Illustration: Sarah Grillo/Axios
Pharmacy benefit managers usually operate behind the scenes, quietly influencing the 5.8 billion drug prescriptions Americans fill every year. But they'll take a step into the spotlight today.
Driving the news: The Senate Finance Committee is set to grill the industry over its role in rising drug prices, and at the same time, the Trump administration is weighing a seismic shift in how these companies get paid.
Between the lines: PBMs don't have many enthusiastic allies.
- Many Americans are unaware of what they do, and pharmacists aren't shy about voicing their hatred of the consolidating industry.
- The pharmaceutical industry has painted PBMs as public enemy No. 1, a lobbying strategy that has won over Congress and many state legislatures.
The biggest threat for PBMs is the Trump administration's proposal to eliminate drug rebates in Medicare and Medicaid, instead routing those savings to patients at the pharmacy counter.
What they're saying: Independent experts are giving sober forecasts for the proposal.

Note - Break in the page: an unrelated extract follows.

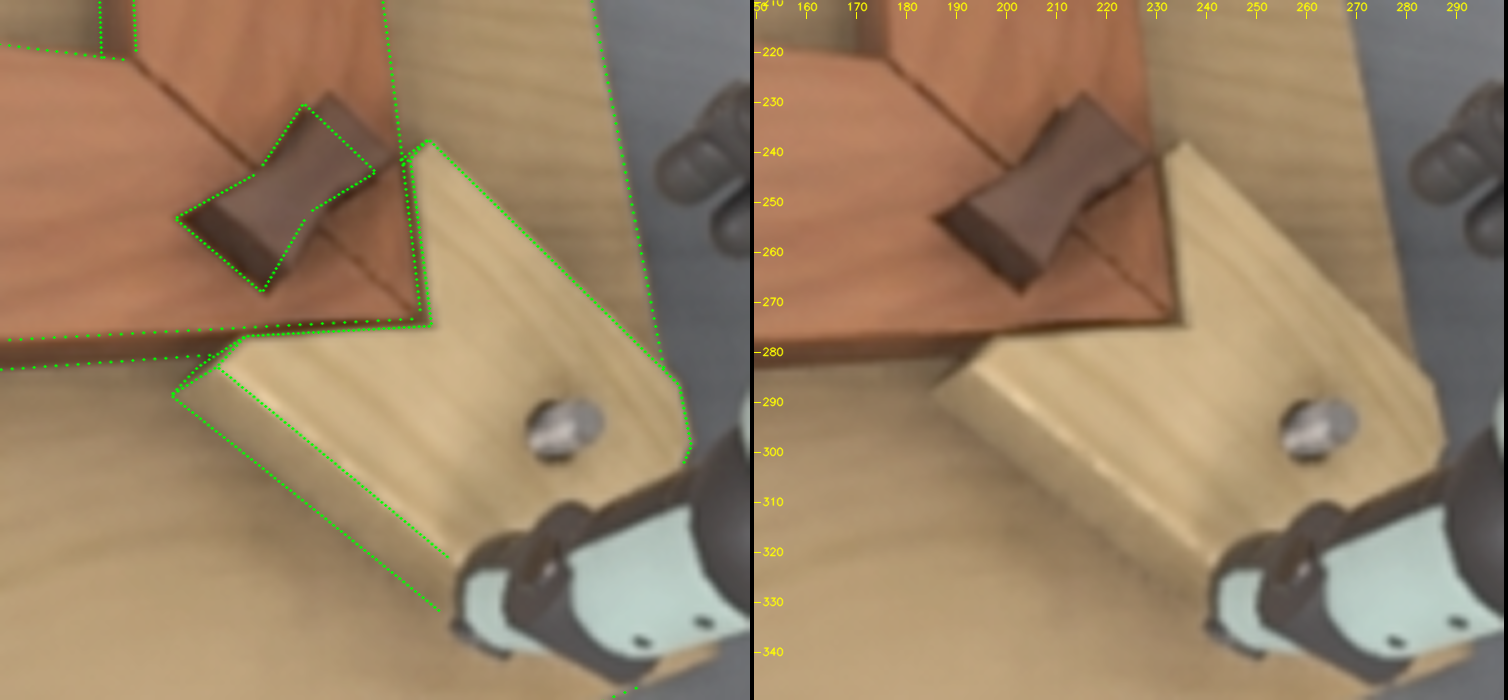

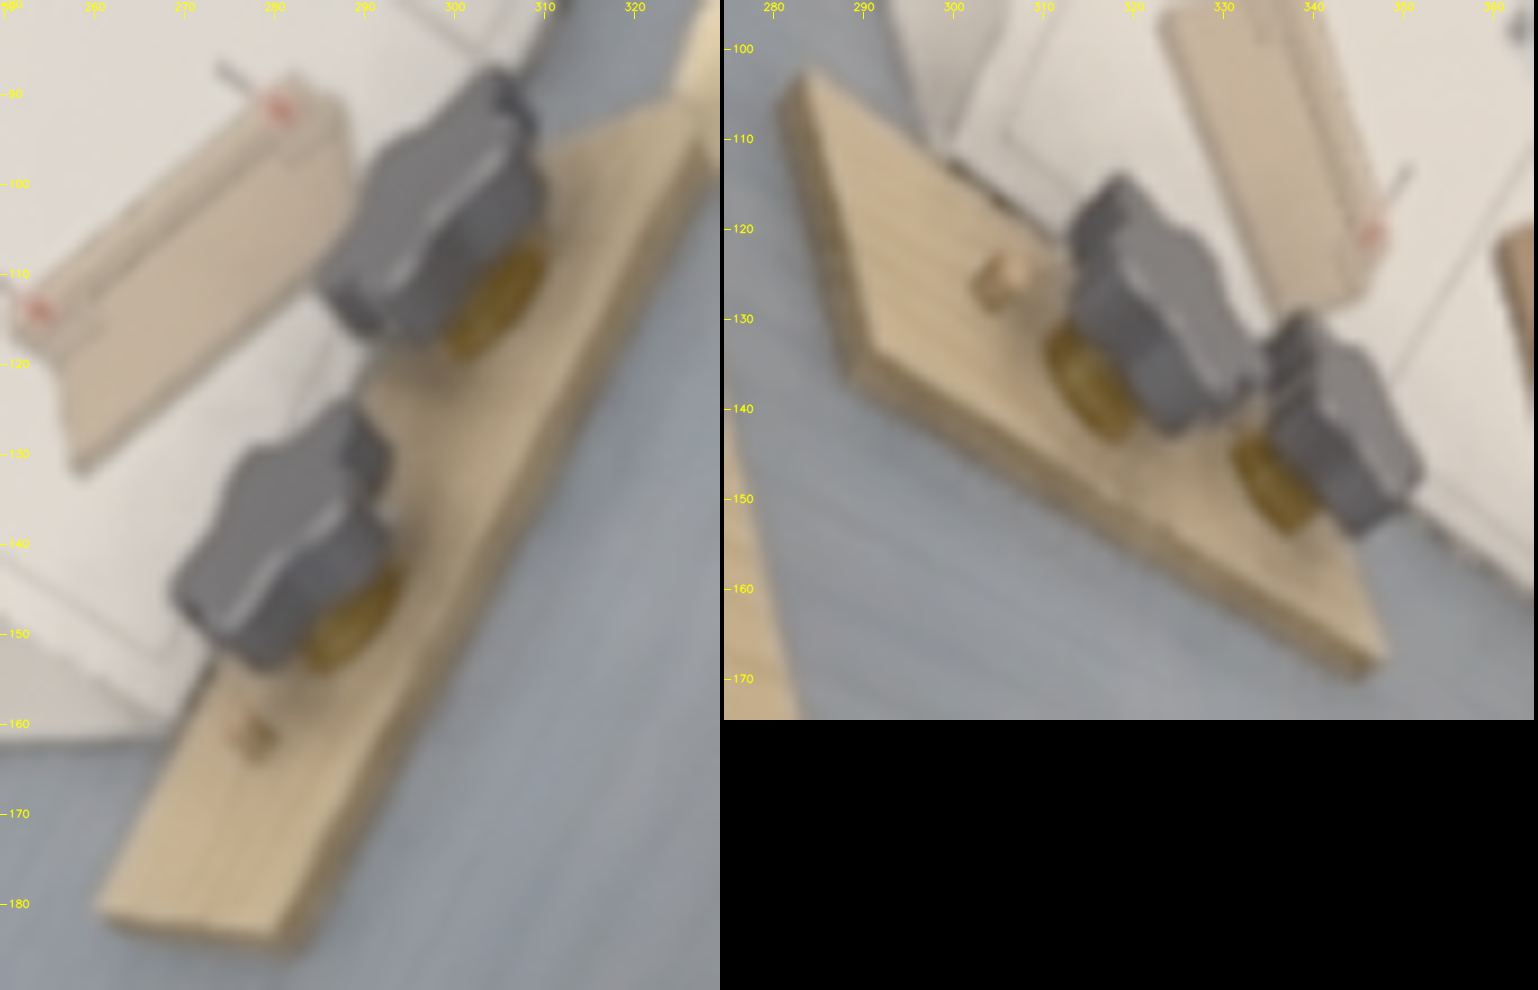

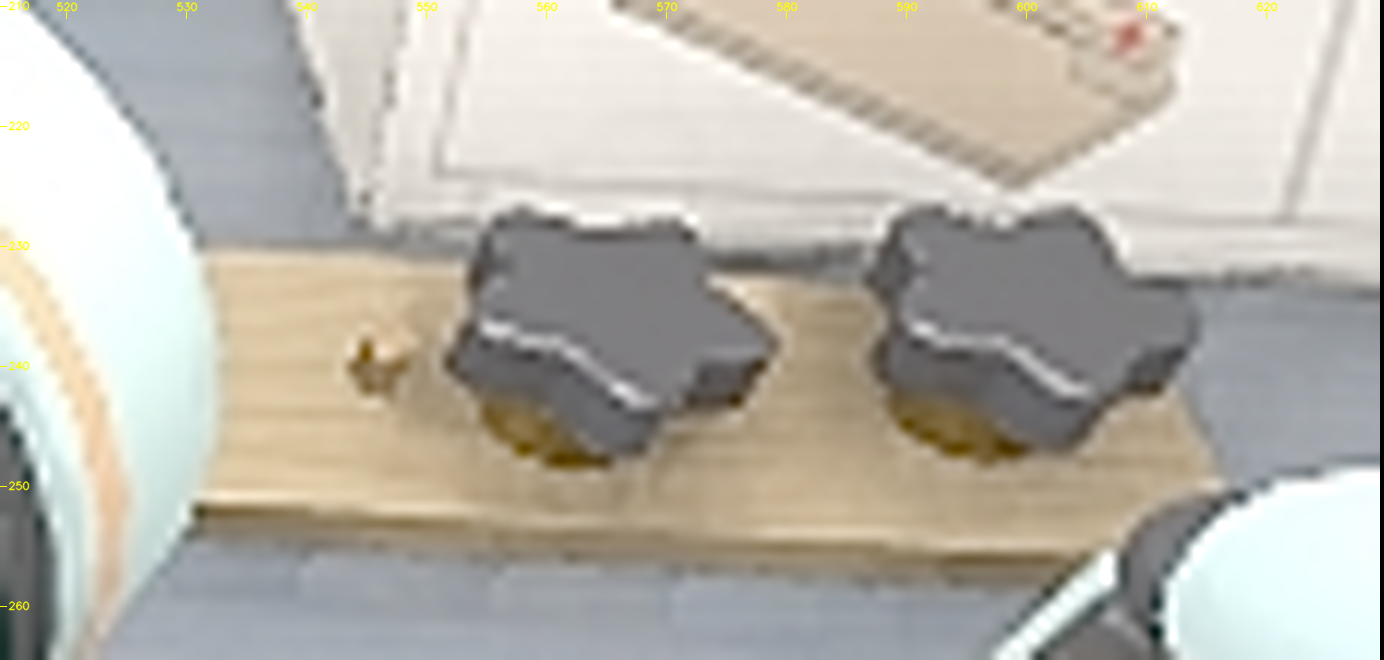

It wouldn't be a drug pricing panacea, they say, and it could make everything more expensive.
- Experts at the Medicare Payment Advisory Commission and the Pew Charitable Trusts both wrote the current system has warped incentives, but the proposed regulation "is unlikely to reduce drug prices" and would create new windfalls for drugmakers.
- Axing rebates would raise costs for state Medicaid programs and wouldn't help Medicaid patients who already have low or no copays for their drugs, wrote Edwin Park of George Washington University's Health Policy Institute.
- Actuaries said the proposed January 1, 2020, start date is a logistical nightmare — but that was written before Medicare said it would create a 2-year transition to temper industry's losses.
The bottom line: PBMs are getting hammered. The next few months will dictate how their businesses — and patients' costs — will change, and how much of that change will happen before the 2020 election.